You'd like to slap Jane silly until she becomes the woman you've known her to be again. And at the same moment you wonder if it's for her good or much rather your own. When she, all problems aside, has been the one reliable person, the first constantly by your side, no fucking matter what, in all your life. She, and everyone you can consider family now without fearing to tremble from belying yourself, have taught you the full meaning of the word. And the full extent to which you are indeed capable to live among the living and not fall short to anyone's expectations. They are the ones who love you, unconditionally. Because of who you are. And when you look out for that Jane now, for her tendency to brush crisis off with humorous sarcasm, for her snark, her strength, her belief in the good in you, all you find is a bitchy, wrongfully hurt, pathetic shell of the woman she used to be.

So how could you not, especially on days like these, find it hard to believe in the sincerity of anyone's love for you.

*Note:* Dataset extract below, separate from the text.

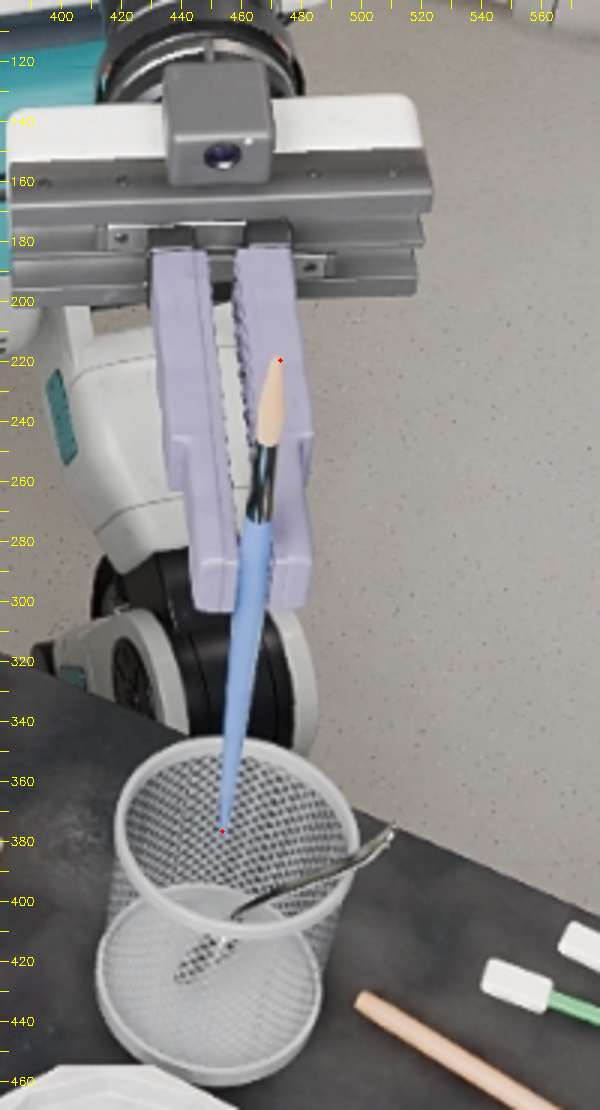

When you still doubt yourself.

The next time you see her, after the whole ordeal, you don't tell her about your decision. And it is in passing anyway. She's busy with the aftermath of the building collapse, just as you are, the paperwork for all those autopsies too big a pile on your desk.

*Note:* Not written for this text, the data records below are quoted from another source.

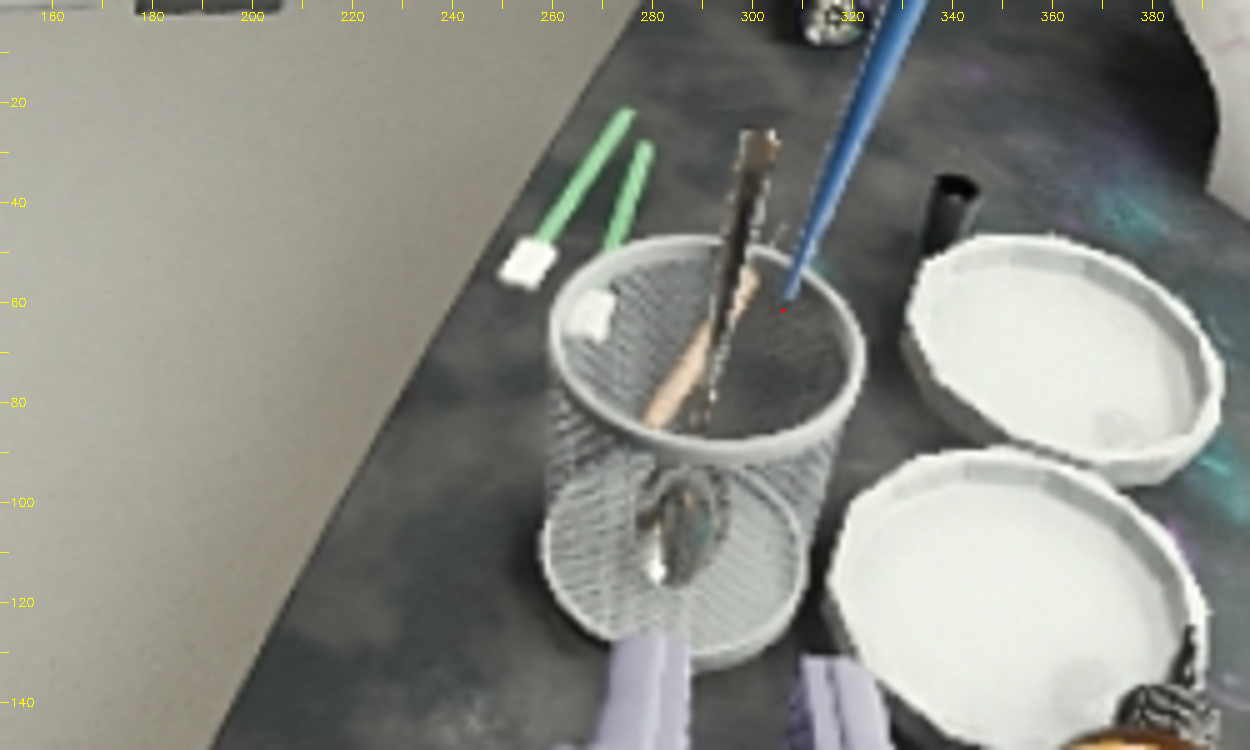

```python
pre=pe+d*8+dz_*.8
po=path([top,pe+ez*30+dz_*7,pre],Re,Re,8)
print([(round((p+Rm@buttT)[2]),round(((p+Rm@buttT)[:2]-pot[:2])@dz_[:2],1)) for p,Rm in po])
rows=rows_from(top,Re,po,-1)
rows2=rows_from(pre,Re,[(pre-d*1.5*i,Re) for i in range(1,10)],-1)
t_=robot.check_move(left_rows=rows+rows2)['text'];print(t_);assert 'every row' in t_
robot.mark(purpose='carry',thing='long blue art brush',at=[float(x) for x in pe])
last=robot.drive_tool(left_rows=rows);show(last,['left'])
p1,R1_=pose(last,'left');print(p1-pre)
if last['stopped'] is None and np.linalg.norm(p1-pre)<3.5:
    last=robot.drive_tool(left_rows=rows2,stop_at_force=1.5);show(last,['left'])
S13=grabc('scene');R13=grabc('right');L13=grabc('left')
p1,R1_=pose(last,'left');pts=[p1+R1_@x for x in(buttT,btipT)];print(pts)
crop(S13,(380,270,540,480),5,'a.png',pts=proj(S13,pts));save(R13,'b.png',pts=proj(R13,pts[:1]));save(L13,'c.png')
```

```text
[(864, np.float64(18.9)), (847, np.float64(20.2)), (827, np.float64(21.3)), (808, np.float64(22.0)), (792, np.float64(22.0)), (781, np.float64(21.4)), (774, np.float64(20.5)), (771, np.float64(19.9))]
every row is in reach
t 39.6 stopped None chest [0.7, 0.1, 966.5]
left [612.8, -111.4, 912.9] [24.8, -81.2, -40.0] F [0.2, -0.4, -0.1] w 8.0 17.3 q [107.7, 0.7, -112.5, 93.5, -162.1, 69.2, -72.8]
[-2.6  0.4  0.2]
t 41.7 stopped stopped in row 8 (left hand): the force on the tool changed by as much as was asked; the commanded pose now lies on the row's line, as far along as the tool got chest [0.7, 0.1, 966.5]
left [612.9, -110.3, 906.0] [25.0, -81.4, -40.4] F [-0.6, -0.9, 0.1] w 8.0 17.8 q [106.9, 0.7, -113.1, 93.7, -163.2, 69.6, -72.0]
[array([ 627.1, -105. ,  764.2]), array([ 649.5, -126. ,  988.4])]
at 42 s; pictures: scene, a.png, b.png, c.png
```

You order a green tea while she demands her usual coffee from a beaming Angela behind the counter, whose overjoyment at Tommy being released from hospital on the next day and Lydia stepping up and taking care of TJ like she had never doubted her ability to be a Mom can't be hidden and is proclaimed to both of you in true loud Italian (Grand-)Ma fashion. Jane just nods at you and smiles, but it doesn't reach her eyes and you know that Casey has left another mark on her.

But you're too tired to ask and if you're being honest with yourself, you just don't wanna hear about it anymore. You have your own cross to bear (at this thought you cringe, because the old Jane would've raised an eyebrow in admiring amusement at your quip at her catholic upbringing) and so you just put a comforting hand on her forearm. Just like when you touched her shoulder behind the ambulance, she flinches, and you quickly let go, a feeling of deep disappointment lodging in your throat, making it impossible to not have your eyes water up, like this is rejection, like with the growing distance between you over the past week your touch is no longer as welcome as it was, no longer a comfort. So before you can be figured out, you just turn and make your escape through the door, not daring to look back, knowing the guilt and apology that will be written in her eyes.